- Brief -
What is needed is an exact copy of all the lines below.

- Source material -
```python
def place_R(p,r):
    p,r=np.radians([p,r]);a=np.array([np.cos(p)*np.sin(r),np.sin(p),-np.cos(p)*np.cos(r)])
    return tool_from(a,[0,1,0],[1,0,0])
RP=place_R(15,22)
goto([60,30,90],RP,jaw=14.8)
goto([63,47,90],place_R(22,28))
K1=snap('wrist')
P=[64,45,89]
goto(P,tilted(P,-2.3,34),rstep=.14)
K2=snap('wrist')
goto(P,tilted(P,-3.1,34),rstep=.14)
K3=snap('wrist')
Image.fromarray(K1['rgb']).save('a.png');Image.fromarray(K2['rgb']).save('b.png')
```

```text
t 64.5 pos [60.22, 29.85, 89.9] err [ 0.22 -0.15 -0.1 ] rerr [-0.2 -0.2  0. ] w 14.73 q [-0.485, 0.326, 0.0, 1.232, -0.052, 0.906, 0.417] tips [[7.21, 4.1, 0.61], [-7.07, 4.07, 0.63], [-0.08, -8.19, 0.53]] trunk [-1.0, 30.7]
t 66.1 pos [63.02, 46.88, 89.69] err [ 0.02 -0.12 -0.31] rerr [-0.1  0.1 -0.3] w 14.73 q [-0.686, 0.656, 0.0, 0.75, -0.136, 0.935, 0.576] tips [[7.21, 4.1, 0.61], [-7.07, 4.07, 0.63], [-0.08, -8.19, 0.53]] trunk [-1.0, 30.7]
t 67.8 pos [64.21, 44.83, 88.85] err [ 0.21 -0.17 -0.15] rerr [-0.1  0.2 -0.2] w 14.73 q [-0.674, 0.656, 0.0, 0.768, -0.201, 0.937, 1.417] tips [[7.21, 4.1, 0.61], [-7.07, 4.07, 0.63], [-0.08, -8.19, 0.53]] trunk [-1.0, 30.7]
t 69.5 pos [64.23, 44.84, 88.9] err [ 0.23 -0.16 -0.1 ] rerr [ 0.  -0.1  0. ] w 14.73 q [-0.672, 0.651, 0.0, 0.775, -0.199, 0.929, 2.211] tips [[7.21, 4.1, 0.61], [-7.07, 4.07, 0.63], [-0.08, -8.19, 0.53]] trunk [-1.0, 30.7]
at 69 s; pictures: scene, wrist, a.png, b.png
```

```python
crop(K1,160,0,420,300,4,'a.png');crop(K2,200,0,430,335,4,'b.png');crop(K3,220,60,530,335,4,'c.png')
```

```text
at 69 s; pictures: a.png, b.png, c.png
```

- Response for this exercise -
```python
def place_R(p,r):
    p,r=np.radians([p,r]);a=np.array([np.cos(p)*np.sin(r),np.sin(p),-np.cos(p)*np.cos(r)])
    return tool_from(a,[0,1,0],[1,0,0])
RP=place_R(15,22)
goto([60,30,90],RP,jaw=14.8)
goto([63,47,90],place_R(22,28))
K1=snap('wrist')
P=[64,45,89]
goto(P,tilted(P,-2.3,34),rstep=.14)
K2=snap('wrist')
goto(P,tilted(P,-3.1,34),rstep=.14)
K3=snap('wrist')
Image.fromarray(K1['rgb']).save('a.png');Image.fromarray(K2['rgb']).save('b.png')
```

```text
t 64.5 pos [60.22, 29.85, 89.9] err [ 0.22 -0.15 -0.1 ] rerr [-0.2 -0.2  0. ] w 14.73 q [-0.485, 0.326, 0.0, 1.232, -0.052, 0.906, 0.417] tips [[7.21, 4.1, 0.61], [-7.07, 4.07, 0.63], [-0.08, -8.19, 0.53]] trunk [-1.0, 30.7]
t 66.1 pos [63.02, 46.88, 89.69] err [ 0.02 -0.12 -0.31] rerr [-0.1  0.1 -0.3] w 14.73 q [-0.686, 0.656, 0.0, 0.75, -0.136, 0.935, 0.576] tips [[7.21, 4.1, 0.61], [-7.07, 4.07, 0.63], [-0.08, -8.19, 0.53]] trunk [-1.0, 30.7]
t 67.8 pos [64.21, 44.83, 88.85] err [ 0.21 -0.17 -0.15] rerr [-0.1  0.2 -0.2] w 14.73 q [-0.674, 0.656, 0.0, 0.768, -0.201, 0.937, 1.417] tips [[7.21, 4.1, 0.61], [-7.07, 4.07, 0.63], [-0.08, -8.19, 0.53]] trunk [-1.0, 30.7]
t 69.5 pos [64.23, 44.84, 88.9] err [ 0.23 -0.16 -0.1 ] rerr [ 0.  -0.1  0. ] w 14.73 q [-0.672, 0.651, 0.0, 0.775, -0.199, 0.929, 2.211] tips [[7.21, 4.1, 0.61], [-7.07, 4.07, 0.63], [-0.08, -8.19, 0.53]] trunk [-1.0, 30.7]
at 69 s; pictures: scene, wrist, a.png, b.png
```

```python
crop(K1,160,0,420,300,4,'a.png');crop(K2,200,0,430,335,4,'b.png');crop(K3,220,60,530,335,4,'c.png')
```

```text
at 69 s; pictures: a.png, b.png, c.png
```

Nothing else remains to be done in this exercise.